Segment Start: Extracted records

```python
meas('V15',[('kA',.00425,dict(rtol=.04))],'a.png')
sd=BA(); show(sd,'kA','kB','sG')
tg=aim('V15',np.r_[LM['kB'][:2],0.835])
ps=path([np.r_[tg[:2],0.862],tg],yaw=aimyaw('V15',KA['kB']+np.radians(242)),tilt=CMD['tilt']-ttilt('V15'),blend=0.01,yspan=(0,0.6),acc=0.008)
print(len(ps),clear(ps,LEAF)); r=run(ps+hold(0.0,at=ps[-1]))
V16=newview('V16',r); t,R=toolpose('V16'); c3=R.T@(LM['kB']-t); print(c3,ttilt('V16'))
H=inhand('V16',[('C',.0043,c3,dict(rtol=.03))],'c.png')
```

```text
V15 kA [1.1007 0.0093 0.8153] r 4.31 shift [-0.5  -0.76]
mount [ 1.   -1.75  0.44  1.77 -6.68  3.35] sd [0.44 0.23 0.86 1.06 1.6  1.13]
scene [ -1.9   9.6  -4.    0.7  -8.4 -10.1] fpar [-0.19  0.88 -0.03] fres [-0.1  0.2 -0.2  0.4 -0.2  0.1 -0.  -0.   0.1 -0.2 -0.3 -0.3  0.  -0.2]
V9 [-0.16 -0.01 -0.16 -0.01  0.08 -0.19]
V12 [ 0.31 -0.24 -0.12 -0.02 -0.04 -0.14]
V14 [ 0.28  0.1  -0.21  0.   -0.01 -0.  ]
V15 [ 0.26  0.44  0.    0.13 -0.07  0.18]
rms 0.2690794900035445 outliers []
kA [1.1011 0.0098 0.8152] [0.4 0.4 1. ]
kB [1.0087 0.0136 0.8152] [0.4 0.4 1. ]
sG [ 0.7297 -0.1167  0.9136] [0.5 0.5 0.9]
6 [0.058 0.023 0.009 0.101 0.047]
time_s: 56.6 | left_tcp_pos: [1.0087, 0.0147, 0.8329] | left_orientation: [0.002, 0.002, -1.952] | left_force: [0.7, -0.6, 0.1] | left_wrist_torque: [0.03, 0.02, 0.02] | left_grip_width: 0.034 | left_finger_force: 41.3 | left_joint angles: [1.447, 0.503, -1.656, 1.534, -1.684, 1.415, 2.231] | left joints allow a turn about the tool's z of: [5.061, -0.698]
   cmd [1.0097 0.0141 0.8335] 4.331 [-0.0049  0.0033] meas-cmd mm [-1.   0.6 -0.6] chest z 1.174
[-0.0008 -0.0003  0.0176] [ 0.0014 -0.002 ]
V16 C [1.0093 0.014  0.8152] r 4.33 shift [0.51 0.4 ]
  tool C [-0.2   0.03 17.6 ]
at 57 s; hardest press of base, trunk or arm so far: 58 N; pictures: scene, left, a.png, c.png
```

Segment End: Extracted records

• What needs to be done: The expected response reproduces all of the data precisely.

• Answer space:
```python
meas('V15',[('kA',.00425,dict(rtol=.04))],'a.png')
sd=BA(); show(sd,'kA','kB','sG')
tg=aim('V15',np.r_[LM['kB'][:2],0.835])
ps=path([np.r_[tg[:2],0.862],tg],yaw=aimyaw('V15',KA['kB']+np.radians(242)),tilt=CMD['tilt']-ttilt('V15'),blend=0.01,yspan=(0,0.6),acc=0.008)
print(len(ps),clear(ps,LEAF)); r=run(ps+hold(0.0,at=ps[-1]))
V16=newview('V16',r); t,R=toolpose('V16'); c3=R.T@(LM['kB']-t); print(c3,ttilt('V16'))
H=inhand('V16',[('C',.0043,c3,dict(rtol=.03))],'c.png')
```

```text
V15 kA [1.1007 0.0093 0.8153] r 4.31 shift [-0.5  -0.76]
mount [ 1.   -1.75  0.44  1.77 -6.68  3.35] sd [0.44 0.23 0.86 1.06 1.6  1.13]
scene [ -1.9   9.6  -4.    0.7  -8.4 -10.1] fpar [-0.19  0.88 -0.03] fres [-0.1  0.2 -0.2  0.4 -0.2  0.1 -0.  -0.   0.1 -0.2 -0.3 -0.3  0.  -0.2]
V9 [-0.16 -0.01 -0.16 -0.01  0.08 -0.19]
V12 [ 0.31 -0.24 -0.12 -0.02 -0.04 -0.14]
V14 [ 0.28  0.1  -0.21  0.   -0.01 -0.  ]
V15 [ 0.26  0.44  0.    0.13 -0.07  0.18]
rms 0.2690794900035445 outliers []
kA [1.1011 0.0098 0.8152] [0.4 0.4 1. ]
kB [1.0087 0.0136 0.8152] [0.4 0.4 1. ]
sG [ 0.7297 -0.1167  0.9136] [0.5 0.5 0.9]
6 [0.058 0.023 0.009 0.101 0.047]
time_s: 56.6 | left_tcp_pos: [1.0087, 0.0147, 0.8329] | left_orientation: [0.002, 0.002, -1.952] | left_force: [0.7, -0.6, 0.1] | left_wrist_torque: [0.03, 0.02, 0.02] | left_grip_width: 0.034 | left_finger_force: 41.3 | left_joint angles: [1.447, 0.503, -1.656, 1.534, -1.684, 1.415, 2.231] | left joints allow a turn about the tool's z of: [5.061, -0.698]
   cmd [1.0097 0.0141 0.8335] 4.331 [-0.0049  0.0033] meas-cmd mm [-1.   0.6 -0.6] chest z 1.174
[-0.0008 -0.0003  0.0176] [ 0.0014 -0.002 ]
V16 C [1.0093 0.014  0.8152] r 4.33 shift [0.51 0.4 ]
  tool C [-0.2   0.03 17.6 ]
at 57 s; hardest press of base, trunk or arm so far: 58 N; pictures: scene, left, a.png, c.png
```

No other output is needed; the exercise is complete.